Лицо и вся фигура Барбары представляли совершенную противоположность тому, что мы видели в конторе Соломона Леви. На ней было надето черное платье и шляпка, ее шею украшало золотое ожерелье; волосы тщательно приглажены. Барбару уже нельзя было назвать старухой, она выглядела тридцатилетней женщиной-красавицей. Ее выразительные глаза блестели, улыбка играла на тонких губах. Барбара была счастлива, она видела своего дорогого Карла.

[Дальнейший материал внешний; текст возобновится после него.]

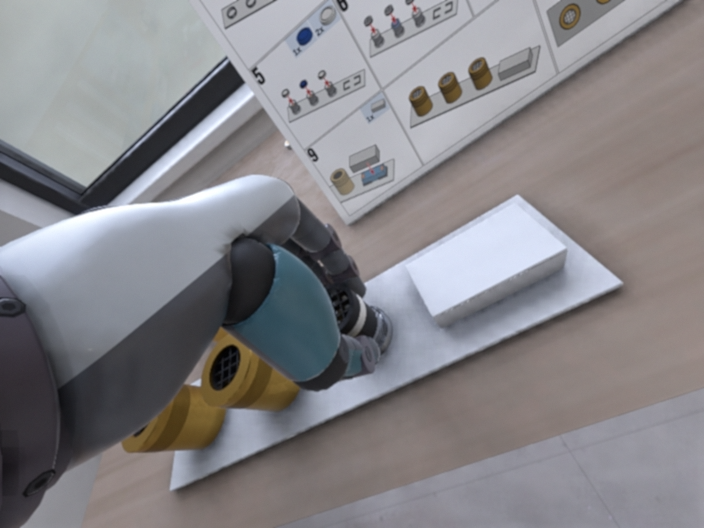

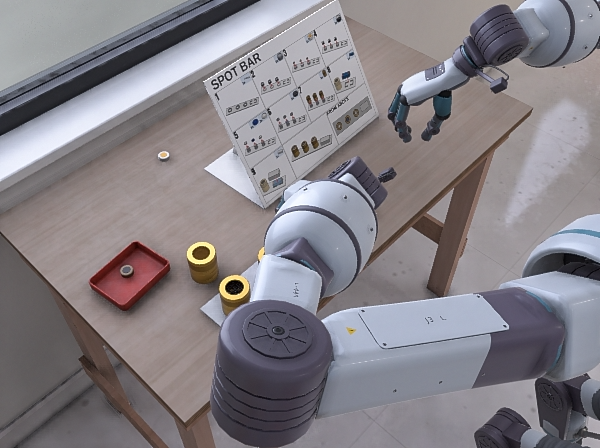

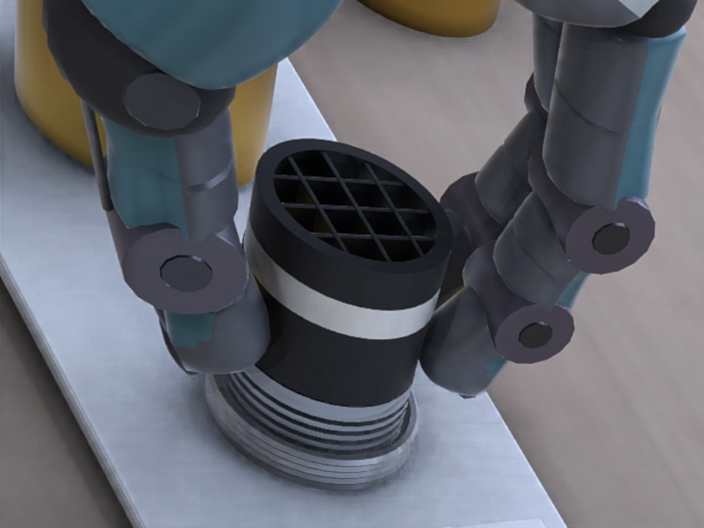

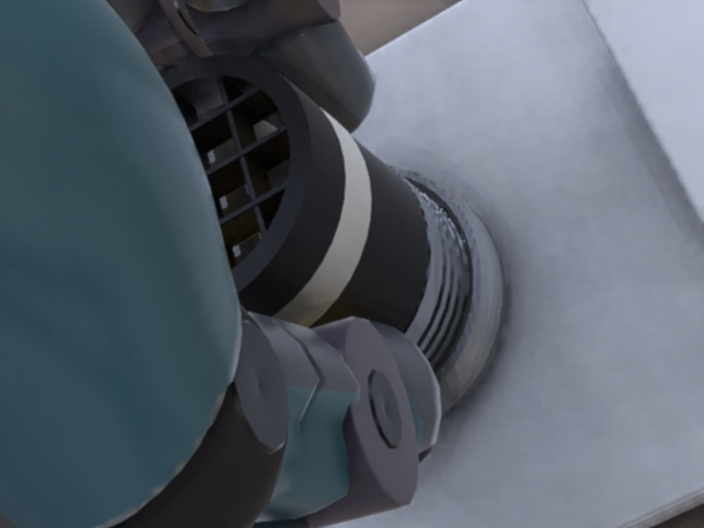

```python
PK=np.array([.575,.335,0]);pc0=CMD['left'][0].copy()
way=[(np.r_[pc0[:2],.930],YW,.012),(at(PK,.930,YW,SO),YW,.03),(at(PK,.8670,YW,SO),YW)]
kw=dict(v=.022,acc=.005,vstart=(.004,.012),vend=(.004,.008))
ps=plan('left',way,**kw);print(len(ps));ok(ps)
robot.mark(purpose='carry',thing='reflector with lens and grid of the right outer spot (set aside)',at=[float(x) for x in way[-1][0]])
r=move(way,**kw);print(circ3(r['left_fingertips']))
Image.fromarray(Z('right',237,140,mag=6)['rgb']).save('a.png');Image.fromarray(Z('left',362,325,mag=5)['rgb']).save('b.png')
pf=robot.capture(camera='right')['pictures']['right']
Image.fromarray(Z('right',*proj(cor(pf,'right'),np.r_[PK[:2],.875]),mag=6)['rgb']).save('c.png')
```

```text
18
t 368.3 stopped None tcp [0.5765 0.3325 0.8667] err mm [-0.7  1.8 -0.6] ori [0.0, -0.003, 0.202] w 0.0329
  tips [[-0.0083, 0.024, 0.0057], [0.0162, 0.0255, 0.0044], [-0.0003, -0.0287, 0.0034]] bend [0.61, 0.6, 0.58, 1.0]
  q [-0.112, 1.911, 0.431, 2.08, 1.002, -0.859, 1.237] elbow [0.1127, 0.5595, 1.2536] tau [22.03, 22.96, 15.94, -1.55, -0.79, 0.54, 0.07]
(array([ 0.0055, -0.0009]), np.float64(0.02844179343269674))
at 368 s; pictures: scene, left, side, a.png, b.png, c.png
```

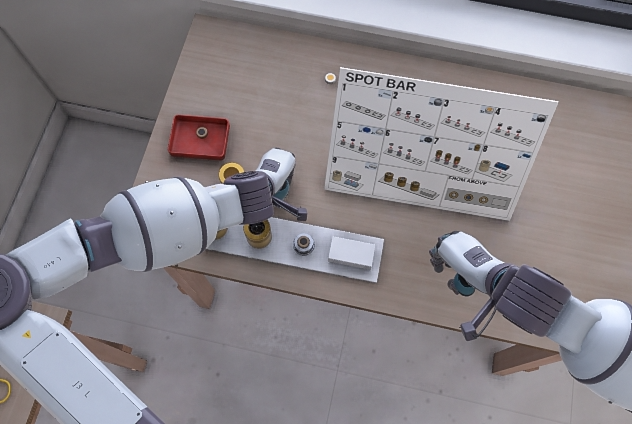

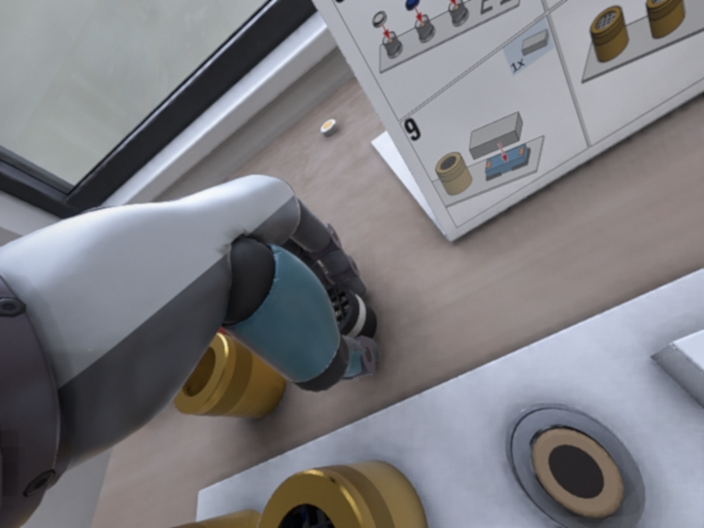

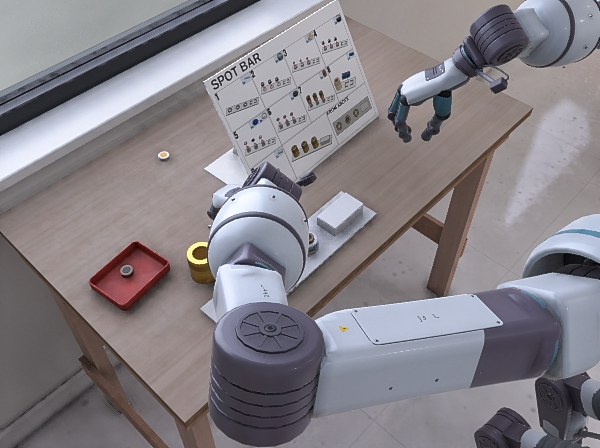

Гербольд, в свою очередь, был очень привязан к кормилице. С самого раннего детства она проявляла к нему самую нежную привязанность. Не подозревая в ней родную мать, он, тем не менее, ценил любовь Барбары как своей кормилицы. Гербольд, в сущности, был недурной человек, имел очень доброе сердце, хотя общество и наложило на него свою печать великосветского фата, но природа его осталась та же. Он искренне был привязан к кормилице и всегда с особенным удовольствием принимал ее.